Course
Course Catalog URL:
Identifier:
COM S 4720
Professor(s):
Last Updated: Fall 2024
Offered during Fall Semester each year.
- Credits and contact hours: 3 credits
- Instructor’s or course coordinator’s name: Yan-Bin Jia
- Text book, title, author, and year: Artificial Intelligence: A Modern Approach, 4th edition, Stuart Russell and Peter Norvig.

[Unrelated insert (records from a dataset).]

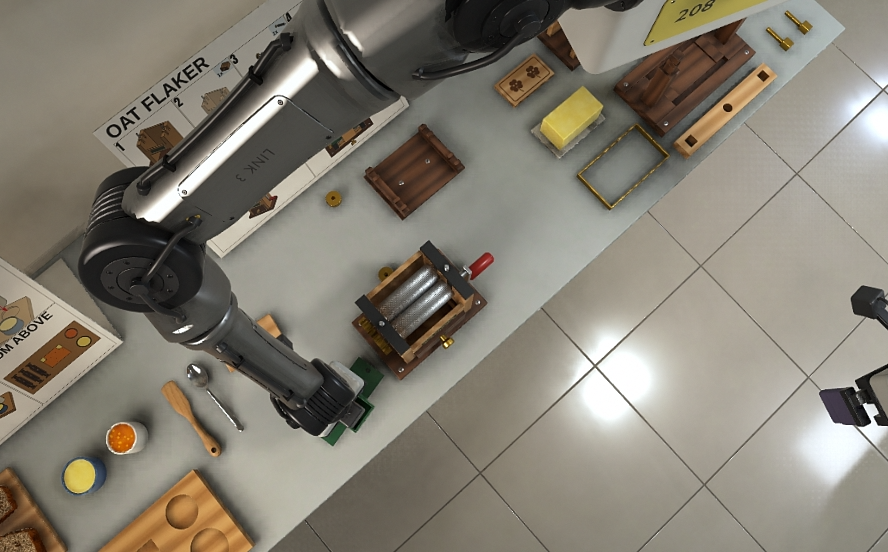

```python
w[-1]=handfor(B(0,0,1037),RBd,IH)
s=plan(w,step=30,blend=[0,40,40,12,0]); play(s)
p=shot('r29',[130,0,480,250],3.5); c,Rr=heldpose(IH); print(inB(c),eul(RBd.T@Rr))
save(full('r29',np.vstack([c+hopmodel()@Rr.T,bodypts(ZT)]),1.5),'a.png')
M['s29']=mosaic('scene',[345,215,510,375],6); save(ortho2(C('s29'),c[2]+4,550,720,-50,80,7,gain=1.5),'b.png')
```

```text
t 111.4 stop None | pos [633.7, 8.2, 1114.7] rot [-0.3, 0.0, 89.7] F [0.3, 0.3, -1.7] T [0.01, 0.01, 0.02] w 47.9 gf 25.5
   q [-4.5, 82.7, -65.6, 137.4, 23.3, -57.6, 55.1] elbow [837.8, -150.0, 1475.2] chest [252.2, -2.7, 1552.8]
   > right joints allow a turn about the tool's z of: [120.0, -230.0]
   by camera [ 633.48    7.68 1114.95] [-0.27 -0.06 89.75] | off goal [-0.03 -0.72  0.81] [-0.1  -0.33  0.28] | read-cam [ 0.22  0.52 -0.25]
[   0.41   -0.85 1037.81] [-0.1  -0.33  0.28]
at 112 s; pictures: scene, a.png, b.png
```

- Other supplemental materials: None
Specific course information
- Brief description of the content of the course: The primary objective of this course is to provide an introduction to the basic principles and applications of Artificial Intelligence. Programming projects are used to help clarify basic concepts. The emphasis of the course is on teaching the fundamentals, and not on providing a mastery of specific commercially available software tools or programming environments. In short, this course is about the design and implementation of intelligent agents---software or hardware entities that perform useful tasks with some degree of autonomy. Upon successful completion of the course, students will have an understanding of the basic areas of artificial intelligence including problem solving, knowledge representation, reasoning, decision making, planning, and learning -- and their applications (e.g., game playing, text classification, medical diagnosis, data mining, information retrieval). Students will also be able to design and implement key components of intelligent agents of moderate complexity and evaluate their performance.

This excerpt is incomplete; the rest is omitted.